I think this consideration gets blurred, in that the public may well be interested (and sell more copies of the daily rag), but would there really been any benefit to the public? Would the net public utility/interest really be increased by the release of that information?

Consider this: a researcher applies to Medicare (or some other data holder), wanting to do a study on men with AIDS (or kids with sexual health issues, or kids expelled from school, or whatever). The researcher plans to collect data via interviews, and therefore wants to contact the subject.

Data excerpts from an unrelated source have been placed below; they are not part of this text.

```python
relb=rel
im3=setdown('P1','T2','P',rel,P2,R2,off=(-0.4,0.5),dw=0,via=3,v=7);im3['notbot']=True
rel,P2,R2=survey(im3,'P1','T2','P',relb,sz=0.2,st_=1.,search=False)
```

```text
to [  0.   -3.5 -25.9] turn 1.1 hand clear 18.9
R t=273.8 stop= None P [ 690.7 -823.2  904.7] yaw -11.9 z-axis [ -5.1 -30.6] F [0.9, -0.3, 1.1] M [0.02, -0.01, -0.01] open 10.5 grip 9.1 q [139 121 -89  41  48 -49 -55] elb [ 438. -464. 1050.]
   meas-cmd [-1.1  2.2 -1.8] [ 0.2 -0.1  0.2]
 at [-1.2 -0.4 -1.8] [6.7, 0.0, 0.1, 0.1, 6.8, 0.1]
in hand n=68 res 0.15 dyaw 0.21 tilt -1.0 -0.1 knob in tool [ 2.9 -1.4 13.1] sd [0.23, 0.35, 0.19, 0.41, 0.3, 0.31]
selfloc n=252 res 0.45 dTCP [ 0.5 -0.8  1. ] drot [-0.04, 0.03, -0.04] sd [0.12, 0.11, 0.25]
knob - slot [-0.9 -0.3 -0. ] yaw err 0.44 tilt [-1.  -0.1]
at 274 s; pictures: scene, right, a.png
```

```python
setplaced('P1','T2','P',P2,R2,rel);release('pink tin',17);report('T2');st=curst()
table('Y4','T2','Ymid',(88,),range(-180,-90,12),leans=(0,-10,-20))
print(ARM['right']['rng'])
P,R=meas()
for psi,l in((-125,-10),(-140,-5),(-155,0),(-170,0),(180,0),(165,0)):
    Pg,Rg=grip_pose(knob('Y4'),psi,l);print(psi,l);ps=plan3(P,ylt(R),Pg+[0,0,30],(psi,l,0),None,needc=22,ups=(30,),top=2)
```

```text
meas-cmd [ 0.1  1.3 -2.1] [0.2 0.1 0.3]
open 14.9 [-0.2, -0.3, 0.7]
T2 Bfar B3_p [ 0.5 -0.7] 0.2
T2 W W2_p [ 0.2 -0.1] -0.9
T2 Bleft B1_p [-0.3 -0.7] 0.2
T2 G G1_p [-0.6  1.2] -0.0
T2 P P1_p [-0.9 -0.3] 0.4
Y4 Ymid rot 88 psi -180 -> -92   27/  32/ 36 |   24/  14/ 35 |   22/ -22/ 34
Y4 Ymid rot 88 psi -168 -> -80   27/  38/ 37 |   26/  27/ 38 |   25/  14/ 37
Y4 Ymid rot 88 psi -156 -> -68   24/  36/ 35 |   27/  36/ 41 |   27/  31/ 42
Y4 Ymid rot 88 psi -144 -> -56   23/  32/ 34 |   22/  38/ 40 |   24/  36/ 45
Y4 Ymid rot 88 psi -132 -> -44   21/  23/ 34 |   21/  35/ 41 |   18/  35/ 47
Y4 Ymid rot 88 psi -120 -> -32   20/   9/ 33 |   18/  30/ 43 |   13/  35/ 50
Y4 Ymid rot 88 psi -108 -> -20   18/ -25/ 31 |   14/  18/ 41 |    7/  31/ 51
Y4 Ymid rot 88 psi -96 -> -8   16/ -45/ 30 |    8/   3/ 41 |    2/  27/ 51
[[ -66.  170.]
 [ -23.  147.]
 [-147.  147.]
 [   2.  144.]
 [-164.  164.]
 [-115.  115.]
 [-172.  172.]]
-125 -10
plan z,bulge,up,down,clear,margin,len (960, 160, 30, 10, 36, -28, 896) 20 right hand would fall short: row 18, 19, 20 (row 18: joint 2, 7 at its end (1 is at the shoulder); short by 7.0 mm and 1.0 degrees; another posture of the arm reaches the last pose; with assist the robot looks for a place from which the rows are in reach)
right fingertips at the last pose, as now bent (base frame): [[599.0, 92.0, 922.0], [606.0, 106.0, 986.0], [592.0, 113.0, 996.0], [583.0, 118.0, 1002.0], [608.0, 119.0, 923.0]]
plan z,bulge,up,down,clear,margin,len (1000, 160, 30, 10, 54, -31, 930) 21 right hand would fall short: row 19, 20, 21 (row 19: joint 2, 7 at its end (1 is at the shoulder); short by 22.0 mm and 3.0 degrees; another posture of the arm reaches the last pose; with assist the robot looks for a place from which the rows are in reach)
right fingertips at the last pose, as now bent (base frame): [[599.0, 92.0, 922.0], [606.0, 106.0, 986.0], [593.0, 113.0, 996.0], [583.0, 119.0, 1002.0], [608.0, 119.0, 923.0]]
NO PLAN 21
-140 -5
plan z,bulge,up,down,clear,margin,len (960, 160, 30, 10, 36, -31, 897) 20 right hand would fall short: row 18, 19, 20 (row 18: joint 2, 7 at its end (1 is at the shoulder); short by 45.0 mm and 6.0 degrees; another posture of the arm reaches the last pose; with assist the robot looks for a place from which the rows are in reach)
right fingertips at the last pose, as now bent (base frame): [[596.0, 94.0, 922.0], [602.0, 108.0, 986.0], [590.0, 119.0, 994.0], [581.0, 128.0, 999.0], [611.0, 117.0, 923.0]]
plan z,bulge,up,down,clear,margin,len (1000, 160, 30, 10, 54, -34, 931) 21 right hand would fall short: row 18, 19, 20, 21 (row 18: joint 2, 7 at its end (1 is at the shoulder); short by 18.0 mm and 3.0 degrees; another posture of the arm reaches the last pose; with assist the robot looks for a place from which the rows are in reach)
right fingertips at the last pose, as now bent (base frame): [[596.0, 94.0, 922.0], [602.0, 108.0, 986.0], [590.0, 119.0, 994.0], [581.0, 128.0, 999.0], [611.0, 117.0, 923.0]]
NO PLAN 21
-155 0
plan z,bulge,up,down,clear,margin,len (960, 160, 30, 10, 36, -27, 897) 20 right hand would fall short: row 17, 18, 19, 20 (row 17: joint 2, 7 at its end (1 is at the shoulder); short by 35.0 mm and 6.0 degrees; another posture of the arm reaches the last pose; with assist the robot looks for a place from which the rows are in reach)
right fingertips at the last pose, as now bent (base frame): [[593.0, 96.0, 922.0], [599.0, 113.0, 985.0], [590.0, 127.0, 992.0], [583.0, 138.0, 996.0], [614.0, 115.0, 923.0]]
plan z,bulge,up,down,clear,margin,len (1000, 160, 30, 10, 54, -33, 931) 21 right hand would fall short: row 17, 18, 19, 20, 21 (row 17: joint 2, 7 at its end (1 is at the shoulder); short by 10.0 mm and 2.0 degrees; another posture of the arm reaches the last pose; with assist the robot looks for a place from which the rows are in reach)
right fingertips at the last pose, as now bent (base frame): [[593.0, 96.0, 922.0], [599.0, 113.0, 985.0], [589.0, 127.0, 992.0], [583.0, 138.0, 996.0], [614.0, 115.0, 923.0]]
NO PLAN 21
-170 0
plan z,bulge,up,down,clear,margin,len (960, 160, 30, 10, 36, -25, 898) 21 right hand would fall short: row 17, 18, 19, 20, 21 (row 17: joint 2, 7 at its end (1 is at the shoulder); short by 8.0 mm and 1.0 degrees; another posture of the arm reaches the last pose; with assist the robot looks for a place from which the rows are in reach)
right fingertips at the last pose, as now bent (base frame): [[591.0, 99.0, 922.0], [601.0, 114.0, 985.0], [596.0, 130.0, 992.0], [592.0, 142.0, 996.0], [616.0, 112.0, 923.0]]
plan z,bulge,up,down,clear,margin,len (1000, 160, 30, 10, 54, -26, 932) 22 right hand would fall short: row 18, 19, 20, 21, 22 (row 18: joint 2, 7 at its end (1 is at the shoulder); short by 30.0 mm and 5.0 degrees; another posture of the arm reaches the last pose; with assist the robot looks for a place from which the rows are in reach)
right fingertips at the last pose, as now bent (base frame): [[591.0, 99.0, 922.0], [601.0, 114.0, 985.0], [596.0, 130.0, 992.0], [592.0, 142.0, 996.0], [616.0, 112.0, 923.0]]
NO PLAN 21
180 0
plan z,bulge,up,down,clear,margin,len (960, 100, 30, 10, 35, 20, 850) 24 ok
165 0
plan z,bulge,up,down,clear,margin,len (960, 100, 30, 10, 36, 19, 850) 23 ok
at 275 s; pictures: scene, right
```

This is groundbreaking research. It could be argued that the data collected may lead to AIDS prevention which may lead to improved care etc yadda.

Data is released in the public interest (which is the main test of releasing data in the absence of informed consent). Man on death's bed (or child or even child's parent) gets a phone call from a researcher, who says that Medicare or whoever has released data to them, and could they please ask him about how he took precautions against HIV (or could they pls ask the child about their contraceptive use?)

Subject rightly says 'how the fuck did you get my information? I'm fucking dying here and some @#$%@ gave you my name to ask me questions!'. (or insert said expletives from parents etc)

Now, this is vastly different to finding out that Gillard prefers gimps (ooops!!....it's ok - the public needs to know). I am just trying to see if we can blow some fog away from the greyness of 'public interest' vs 'public exposure'.